By deploying NHS-led, evidence-based intervention during children's formative years, we will not only halt the spiral towards crisis but cultivate much-needed grit amongst the next generation – essential for academic success and life beyond school, with all its ups and downs.
Already on the school attendance front, we are seeing encouraging signs in the months this Government has been in office. Children have clocked up 3.1 million more days in the classroom this year compared with last year.
But it is from now that we will see a real step change, as we really start to tackle the triple threat of attendance, behaviour and mental health in a joined-up way.
We are following proven methods that work. Led by data and guided by best practice. We are launching innovative new attendance and behaviour hubs, led by the highest-performing schools in the country, that alongside the mental health support teams, will drive the highest standards in how schools get more children in the classroom, engaged in learning.

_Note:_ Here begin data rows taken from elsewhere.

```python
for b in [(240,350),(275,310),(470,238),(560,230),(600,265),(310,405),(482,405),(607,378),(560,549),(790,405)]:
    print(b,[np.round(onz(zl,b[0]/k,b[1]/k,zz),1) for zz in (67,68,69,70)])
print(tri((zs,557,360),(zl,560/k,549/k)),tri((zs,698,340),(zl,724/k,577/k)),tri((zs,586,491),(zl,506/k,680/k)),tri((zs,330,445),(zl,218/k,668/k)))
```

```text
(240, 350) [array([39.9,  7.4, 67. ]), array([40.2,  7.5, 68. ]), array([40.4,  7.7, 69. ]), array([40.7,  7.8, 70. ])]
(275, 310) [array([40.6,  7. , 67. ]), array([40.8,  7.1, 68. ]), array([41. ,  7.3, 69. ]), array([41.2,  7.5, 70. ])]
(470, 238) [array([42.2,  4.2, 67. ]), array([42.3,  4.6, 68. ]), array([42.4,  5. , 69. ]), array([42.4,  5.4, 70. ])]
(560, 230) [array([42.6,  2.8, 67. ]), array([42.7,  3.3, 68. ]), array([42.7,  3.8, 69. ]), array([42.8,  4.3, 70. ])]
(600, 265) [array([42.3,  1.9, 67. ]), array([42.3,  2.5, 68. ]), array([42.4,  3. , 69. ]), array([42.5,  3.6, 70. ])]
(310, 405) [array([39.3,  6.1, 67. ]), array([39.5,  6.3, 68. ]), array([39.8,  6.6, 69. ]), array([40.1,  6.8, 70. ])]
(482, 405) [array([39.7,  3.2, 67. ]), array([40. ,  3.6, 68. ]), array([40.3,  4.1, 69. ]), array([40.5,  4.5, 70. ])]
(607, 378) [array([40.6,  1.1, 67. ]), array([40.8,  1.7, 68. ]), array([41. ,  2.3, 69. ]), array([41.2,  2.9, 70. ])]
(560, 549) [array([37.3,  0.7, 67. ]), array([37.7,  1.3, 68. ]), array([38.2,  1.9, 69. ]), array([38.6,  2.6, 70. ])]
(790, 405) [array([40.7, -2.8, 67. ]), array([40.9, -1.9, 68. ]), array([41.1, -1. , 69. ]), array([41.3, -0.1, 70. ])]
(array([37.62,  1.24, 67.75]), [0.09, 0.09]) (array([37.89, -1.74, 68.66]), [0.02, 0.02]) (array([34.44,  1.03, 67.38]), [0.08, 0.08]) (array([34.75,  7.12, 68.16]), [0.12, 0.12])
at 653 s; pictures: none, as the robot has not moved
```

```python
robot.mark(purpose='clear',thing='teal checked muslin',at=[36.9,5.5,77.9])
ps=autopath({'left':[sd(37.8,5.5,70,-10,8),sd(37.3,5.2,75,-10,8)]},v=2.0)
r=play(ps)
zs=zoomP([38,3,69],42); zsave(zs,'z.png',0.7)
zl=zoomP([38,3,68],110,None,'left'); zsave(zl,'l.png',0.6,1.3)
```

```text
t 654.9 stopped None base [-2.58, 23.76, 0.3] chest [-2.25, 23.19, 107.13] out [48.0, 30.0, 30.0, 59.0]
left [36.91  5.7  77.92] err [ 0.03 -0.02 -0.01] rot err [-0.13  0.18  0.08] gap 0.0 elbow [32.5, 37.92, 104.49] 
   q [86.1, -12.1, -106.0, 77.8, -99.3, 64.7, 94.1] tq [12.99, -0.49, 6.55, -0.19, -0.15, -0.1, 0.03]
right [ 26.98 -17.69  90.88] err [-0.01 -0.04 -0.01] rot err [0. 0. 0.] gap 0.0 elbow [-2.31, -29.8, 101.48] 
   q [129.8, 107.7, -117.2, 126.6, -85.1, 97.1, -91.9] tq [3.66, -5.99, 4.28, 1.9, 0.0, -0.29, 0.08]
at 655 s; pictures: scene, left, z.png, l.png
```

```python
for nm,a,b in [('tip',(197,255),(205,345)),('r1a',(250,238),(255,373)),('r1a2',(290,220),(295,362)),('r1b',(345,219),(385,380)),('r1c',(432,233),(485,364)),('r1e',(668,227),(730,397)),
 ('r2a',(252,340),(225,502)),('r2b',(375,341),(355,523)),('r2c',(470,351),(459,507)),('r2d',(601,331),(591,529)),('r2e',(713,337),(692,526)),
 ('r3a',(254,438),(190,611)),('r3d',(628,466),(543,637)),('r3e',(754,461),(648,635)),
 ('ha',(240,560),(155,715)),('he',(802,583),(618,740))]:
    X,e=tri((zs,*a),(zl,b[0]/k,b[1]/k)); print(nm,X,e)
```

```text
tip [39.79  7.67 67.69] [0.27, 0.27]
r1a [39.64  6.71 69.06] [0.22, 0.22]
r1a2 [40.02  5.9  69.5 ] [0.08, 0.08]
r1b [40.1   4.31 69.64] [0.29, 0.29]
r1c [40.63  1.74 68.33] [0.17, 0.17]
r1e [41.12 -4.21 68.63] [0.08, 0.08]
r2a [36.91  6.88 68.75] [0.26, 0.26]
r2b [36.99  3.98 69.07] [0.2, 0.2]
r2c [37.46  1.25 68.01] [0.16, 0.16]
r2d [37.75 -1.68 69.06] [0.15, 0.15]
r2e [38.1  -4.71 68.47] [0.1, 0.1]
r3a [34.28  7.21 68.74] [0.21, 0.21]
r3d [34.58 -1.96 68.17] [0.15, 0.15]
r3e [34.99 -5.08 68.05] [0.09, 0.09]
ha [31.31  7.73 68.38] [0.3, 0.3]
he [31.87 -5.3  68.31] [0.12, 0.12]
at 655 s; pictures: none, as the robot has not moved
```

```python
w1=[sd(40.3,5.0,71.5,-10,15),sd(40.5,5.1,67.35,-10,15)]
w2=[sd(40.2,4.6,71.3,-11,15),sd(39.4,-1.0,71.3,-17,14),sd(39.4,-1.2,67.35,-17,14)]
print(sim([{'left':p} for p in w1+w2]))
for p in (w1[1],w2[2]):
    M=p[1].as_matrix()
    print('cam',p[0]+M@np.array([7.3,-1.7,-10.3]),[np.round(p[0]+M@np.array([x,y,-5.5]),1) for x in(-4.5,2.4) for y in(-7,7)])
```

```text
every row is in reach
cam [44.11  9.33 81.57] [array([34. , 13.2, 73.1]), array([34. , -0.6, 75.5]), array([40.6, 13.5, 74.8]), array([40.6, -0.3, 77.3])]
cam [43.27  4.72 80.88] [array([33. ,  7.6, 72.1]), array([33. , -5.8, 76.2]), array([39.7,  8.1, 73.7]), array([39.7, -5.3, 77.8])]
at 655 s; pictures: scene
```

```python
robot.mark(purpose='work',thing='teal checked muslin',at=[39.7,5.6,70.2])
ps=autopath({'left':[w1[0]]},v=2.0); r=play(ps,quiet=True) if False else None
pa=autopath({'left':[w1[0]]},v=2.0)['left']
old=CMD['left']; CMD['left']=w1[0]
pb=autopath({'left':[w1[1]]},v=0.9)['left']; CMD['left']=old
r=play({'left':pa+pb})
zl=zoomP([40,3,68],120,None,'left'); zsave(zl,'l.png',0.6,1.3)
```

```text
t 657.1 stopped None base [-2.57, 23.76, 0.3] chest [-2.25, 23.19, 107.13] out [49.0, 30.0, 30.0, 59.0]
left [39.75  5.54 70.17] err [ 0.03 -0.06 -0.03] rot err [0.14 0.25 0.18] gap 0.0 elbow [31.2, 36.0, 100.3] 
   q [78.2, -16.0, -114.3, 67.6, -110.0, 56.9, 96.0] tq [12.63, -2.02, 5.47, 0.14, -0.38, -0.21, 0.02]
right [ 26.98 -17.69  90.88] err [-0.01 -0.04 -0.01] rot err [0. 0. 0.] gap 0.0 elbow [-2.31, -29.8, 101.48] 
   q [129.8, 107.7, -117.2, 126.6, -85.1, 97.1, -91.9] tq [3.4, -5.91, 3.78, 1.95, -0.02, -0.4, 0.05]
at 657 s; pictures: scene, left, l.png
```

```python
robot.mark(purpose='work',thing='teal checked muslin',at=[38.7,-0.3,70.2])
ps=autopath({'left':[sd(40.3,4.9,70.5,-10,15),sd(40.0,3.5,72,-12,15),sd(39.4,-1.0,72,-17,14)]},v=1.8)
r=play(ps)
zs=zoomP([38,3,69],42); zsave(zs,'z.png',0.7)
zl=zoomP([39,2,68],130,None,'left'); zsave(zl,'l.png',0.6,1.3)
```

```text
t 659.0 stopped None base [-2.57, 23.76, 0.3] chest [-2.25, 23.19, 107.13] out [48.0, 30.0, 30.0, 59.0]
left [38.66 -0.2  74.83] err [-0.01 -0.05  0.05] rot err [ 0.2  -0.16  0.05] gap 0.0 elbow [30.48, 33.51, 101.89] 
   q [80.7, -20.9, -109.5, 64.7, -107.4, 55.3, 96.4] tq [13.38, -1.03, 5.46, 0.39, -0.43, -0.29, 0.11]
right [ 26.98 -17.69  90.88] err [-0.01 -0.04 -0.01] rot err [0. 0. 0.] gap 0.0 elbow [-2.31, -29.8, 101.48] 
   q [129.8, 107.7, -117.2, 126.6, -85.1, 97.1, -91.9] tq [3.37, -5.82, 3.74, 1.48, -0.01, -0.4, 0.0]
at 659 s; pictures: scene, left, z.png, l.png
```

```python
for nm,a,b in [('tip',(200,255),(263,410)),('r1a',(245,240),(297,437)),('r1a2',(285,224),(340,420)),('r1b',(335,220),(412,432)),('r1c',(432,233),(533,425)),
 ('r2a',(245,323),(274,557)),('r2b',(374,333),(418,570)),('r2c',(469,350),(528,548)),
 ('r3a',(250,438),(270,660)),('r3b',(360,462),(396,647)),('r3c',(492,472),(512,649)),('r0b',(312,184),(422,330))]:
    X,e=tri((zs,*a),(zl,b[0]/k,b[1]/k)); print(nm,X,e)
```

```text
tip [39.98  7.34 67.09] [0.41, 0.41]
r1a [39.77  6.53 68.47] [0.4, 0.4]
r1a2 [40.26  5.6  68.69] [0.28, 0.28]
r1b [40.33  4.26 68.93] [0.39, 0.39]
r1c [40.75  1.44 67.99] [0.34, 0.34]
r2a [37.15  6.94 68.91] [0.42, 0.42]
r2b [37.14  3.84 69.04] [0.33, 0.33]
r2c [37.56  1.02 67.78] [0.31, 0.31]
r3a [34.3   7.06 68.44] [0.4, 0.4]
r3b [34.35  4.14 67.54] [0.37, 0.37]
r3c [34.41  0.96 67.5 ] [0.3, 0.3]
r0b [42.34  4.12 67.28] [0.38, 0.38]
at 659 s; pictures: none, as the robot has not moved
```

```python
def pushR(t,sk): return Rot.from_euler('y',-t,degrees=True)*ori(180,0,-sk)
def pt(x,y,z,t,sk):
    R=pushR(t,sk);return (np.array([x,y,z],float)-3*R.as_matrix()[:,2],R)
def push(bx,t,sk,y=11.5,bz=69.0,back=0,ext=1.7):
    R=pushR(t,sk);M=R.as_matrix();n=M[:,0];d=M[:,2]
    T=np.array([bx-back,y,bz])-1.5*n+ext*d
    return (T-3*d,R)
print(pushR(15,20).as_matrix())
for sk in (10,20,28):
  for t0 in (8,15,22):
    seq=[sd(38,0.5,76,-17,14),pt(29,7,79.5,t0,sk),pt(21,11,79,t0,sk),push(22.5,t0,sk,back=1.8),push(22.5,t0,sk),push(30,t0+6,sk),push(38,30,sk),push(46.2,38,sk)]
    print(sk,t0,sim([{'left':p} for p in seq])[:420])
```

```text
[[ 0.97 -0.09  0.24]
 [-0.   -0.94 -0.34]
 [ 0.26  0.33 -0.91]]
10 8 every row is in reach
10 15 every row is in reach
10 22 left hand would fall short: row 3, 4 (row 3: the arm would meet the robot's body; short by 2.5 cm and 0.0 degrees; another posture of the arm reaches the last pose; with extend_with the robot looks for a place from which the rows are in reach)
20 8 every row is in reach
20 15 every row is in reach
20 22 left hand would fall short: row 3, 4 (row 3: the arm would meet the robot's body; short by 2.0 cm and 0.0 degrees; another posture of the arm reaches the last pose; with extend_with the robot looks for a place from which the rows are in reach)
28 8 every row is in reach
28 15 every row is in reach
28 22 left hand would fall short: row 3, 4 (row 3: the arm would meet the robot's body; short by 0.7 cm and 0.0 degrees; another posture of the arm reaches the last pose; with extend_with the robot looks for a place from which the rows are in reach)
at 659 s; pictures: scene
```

Once at scale, the hubs will provide intensive one-to-one help and advice to 500 schools with significant attendance and behaviour problems, challenging and supporting them to turn this around. A further 4,500 more schools will get support through practical resources and training days.
Today we supercharge a co-ordinated effort to address the root causes of issues resulting in disruption and chaos in classrooms.
Through our Plan for Change, this Government will give every child the chance to thrive in classrooms where brilliant teachers have the time, tools and support to deliver an outstanding education.